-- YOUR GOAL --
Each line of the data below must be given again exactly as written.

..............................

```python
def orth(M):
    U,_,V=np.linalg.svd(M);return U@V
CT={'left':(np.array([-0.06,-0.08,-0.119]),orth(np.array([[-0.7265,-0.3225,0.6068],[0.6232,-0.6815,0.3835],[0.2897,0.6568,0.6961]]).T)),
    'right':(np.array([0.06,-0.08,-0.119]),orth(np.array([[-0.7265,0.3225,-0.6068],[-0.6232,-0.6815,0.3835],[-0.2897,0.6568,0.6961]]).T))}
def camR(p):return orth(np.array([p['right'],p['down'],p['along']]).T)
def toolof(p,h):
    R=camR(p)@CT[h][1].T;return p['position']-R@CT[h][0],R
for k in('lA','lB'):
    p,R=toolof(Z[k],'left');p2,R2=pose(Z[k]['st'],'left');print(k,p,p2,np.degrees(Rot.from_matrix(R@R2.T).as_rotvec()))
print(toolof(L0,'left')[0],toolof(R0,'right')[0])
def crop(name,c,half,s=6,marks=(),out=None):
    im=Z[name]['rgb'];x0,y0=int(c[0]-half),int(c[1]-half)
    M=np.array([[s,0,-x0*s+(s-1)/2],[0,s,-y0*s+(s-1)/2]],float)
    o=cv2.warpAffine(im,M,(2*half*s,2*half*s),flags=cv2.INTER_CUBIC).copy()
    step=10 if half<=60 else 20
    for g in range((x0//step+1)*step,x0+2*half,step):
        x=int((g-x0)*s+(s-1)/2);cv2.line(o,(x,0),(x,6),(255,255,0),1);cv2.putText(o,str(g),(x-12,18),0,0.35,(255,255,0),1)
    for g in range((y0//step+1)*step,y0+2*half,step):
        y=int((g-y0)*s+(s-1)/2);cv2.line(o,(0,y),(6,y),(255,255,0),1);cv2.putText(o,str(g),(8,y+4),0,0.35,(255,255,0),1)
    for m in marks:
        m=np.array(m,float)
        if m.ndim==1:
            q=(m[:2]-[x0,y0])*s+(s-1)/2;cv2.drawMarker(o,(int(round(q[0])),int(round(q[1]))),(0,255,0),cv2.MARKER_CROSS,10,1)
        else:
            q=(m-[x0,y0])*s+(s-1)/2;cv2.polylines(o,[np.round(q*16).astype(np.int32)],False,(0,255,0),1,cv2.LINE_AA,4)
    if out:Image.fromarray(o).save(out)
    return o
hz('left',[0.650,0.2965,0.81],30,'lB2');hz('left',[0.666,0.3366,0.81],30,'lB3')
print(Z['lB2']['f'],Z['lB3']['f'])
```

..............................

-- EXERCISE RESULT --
```python
def orth(M):
    U,_,V=np.linalg.svd(M);return U@V
CT={'left':(np.array([-0.06,-0.08,-0.119]),orth(np.array([[-0.7265,-0.3225,0.6068],[0.6232,-0.6815,0.3835],[0.2897,0.6568,0.6961]]).T)),
    'right':(np.array([0.06,-0.08,-0.119]),orth(np.array([[-0.7265,0.3225,-0.6068],[-0.6232,-0.6815,0.3835],[-0.2897,0.6568,0.6961]]).T))}
def camR(p):return orth(np.array([p['right'],p['down'],p['along']]).T)
def toolof(p,h):
    R=camR(p)@CT[h][1].T;return p['position']-R@CT[h][0],R
for k in('lA','lB'):
    p,R=toolof(Z[k],'left');p2,R2=pose(Z[k]['st'],'left');print(k,p,p2,np.degrees(Rot.from_matrix(R@R2.T).as_rotvec()))
print(toolof(L0,'left')[0],toolof(R0,'right')[0])
def crop(name,c,half,s=6,marks=(),out=None):
    im=Z[name]['rgb'];x0,y0=int(c[0]-half),int(c[1]-half)
    M=np.array([[s,0,-x0*s+(s-1)/2],[0,s,-y0*s+(s-1)/2]],float)
    o=cv2.warpAffine(im,M,(2*half*s,2*half*s),flags=cv2.INTER_CUBIC).copy()
    step=10 if half<=60 else 20
    for g in range((x0//step+1)*step,x0+2*half,step):
        x=int((g-x0)*s+(s-1)/2);cv2.line(o,(x,0),(x,6),(255,255,0),1);cv2.putText(o,str(g),(x-12,18),0,0.35,(255,255,0),1)
    for g in range((y0//step+1)*step,y0+2*half,step):
        y=int((g-y0)*s+(s-1)/2);cv2.line(o,(0,y),(6,y),(255,255,0),1);cv2.putText(o,str(g),(8,y+4),0,0.35,(255,255,0),1)
    for m in marks:
        m=np.array(m,float)
        if m.ndim==1:
            q=(m[:2]-[x0,y0])*s+(s-1)/2;cv2.drawMarker(o,(int(round(q[0])),int(round(q[1]))),(0,255,0),cv2.MARKER_CROSS,10,1)
        else:
            q=(m-[x0,y0])*s+(s-1)/2;cv2.polylines(o,[np.round(q*16).astype(np.int32)],False,(0,255,0),1,cv2.LINE_AA,4)
    if out:Image.fromarray(o).save(out)
    return o
hz('left',[0.650,0.2965,0.81],30,'lB2');hz('left',[0.666,0.3366,0.81],30,'lB3')
print(Z['lB2']['f'],Z['lB3']['f'])
```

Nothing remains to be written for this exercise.